Après quinze ans de pouvoir sans partage et de croissance économique, l'AKP (islamo-conservateur) a dû faire face à l'usure du pouvoir, au rejet de l'autoritarisme tyrannique qui polarise la société et à une tempête économique. En effet, Ankara est confrontée à une récession sans précédent qui place le pays au bord du gouffre : chômage, inflation record et affaissement monétaire rongeant le pouvoir d'achat.

Afin d'amortir les conséquences du mécontentement, l'AKP a renoué une alliance électorale forgée après 2015 avec le MHP (extrême droite). Cette union totalise 51,6%, en retrait par rapport aux législatives et à la présidentielle de 2018. Avec une majorité des voix, ce socle électoral résiste et permet le maintien d'un ancrage local dans une majorité de municipalités. Cependant, la perte des capitales politiques et économiques, Ankara et Istanbul, mais aussi des grandes villes comme Adana, Mersin ou Antalya constitue une défaite symbolique considérable si bien que l'on peut évoquer un début d'affaiblissement structurel.

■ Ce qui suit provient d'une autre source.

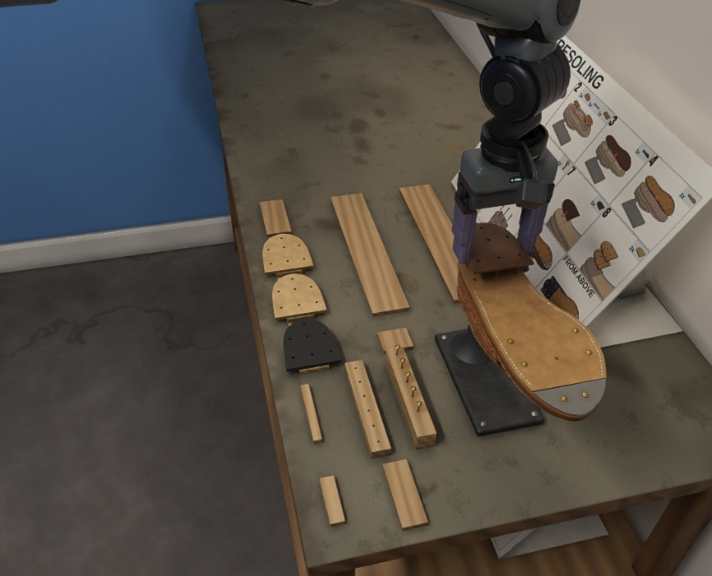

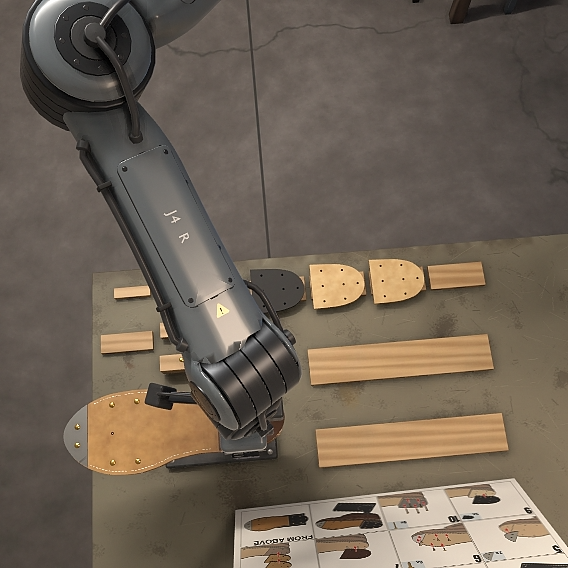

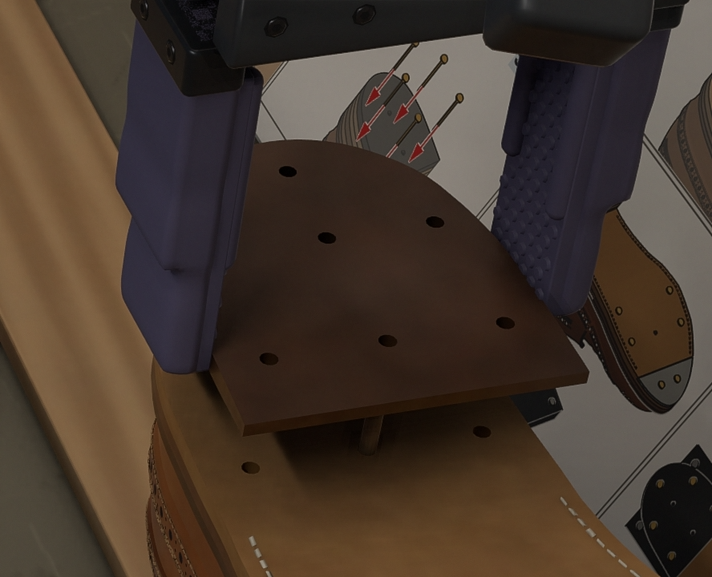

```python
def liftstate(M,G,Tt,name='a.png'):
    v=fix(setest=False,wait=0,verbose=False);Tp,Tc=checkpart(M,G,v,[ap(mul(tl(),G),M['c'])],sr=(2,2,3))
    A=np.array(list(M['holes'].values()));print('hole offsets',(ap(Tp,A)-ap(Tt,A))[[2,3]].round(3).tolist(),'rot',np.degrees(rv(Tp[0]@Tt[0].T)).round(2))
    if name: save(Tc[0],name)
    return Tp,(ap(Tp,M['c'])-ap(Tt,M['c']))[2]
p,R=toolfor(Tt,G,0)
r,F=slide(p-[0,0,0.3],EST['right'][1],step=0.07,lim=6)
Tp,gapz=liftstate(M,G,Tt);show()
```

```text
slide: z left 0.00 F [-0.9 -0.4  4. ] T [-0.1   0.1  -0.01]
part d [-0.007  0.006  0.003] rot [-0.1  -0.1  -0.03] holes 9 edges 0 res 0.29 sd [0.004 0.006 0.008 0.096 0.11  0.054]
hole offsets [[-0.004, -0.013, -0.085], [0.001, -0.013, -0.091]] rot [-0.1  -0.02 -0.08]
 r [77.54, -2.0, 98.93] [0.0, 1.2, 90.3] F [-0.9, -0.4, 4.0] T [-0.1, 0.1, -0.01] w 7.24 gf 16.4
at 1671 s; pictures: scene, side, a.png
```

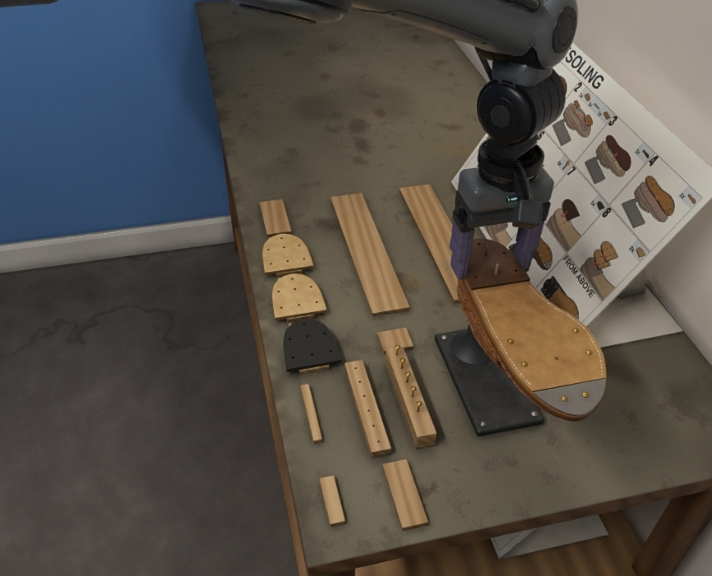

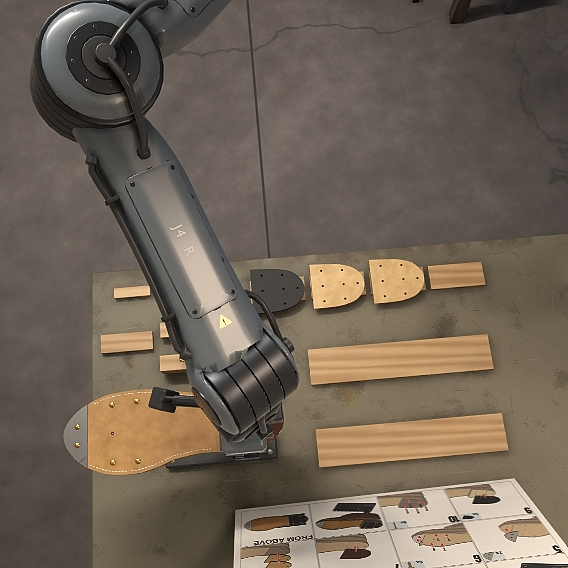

L'alliance d'opposition, composée du CHP (social-démocrate) et du IYI (extrême droite) a su se réorganiser et revendique des victoires marquantes dans les capitales, les métropoles et les régions les plus riches du pays. Le choix du Parti démocratique des peuples (HDP) de ne pas présenter de candidats dans l'ouest du pays afin d'éviter une dispersion des voix pour battre les représentants du pouvoir s'est révélée déterminante.
En dépit des purges gigantesques et d'une terreur suavement distillée parmi les opposants, aucune intimidation ou pression n'est parvenue à endiguer la résistance des peuples de Turquie.

C'est dans ce contexte qu'il s'agit d'apprécier les résultats du HDP. Depuis 2015, R.T. Erdogan a relancé une guerre ouverte contre les démocrates de Turquie et le peuple kurde. Quatre-vingt-quatorze maires ont été placés en détention et leurs municipalités soumises au contrôle d'administrateurs civils issus du pouvoir. Certains parlementaires ont été emprisonnés et condamnés, dont S. Demirtas, alors que plus de 5000 dirigeants du HDP sont incarcérés. Le HDP n'a pratiquement pas pu faire campagne en raison de la répression militaire et para-militaire. Avec des scores légèrement en retrait par rapport à ceux de 2014 que l'atmosphère d'hostilité généralisée explique aisément, le HDP revient en force en reprenant les métropoles de Diyarbakir, Mardin et Van ainsi que de six autres provinces. Il s'agit indéniablement d'une victoire pour cette force progressiste, démocratique, féministe, écologique et pacifique. Élections après élections, le HDP s'inscrit dans le paysage politique alors que de multiples luttes sont menées notamment pour mettre un terme à l'isolement du leader kurde A. Ocalan.

Ces municipalités constitueront des points d'appui face à la fuite en avant répressive et liberticide du pouvoir qui entend déjà priver le HDP de son magnifique succès en révoquant les maires ou en entreprenant des poursuites judiciaires contre les nouveaux édiles d'opposition. L'absence de consultations avant 2023 pourrait donner au pouvoir un répit alors que les défis s'accumulent : crise économique, tensions en Syrie, avec les États-Unis ou l'Union européenne, défiance de l'électorat...

La France et l'Union européenne doivent tirer les conséquences de ces municipales en cessant leurs connivences avec ce pouvoir despotique et soutenir les forces démocratiques de Turquie. Il est temps de dire STOP ERDOGAN et dans ce combat, le PCF ne ménagera pas son engagement solidaire.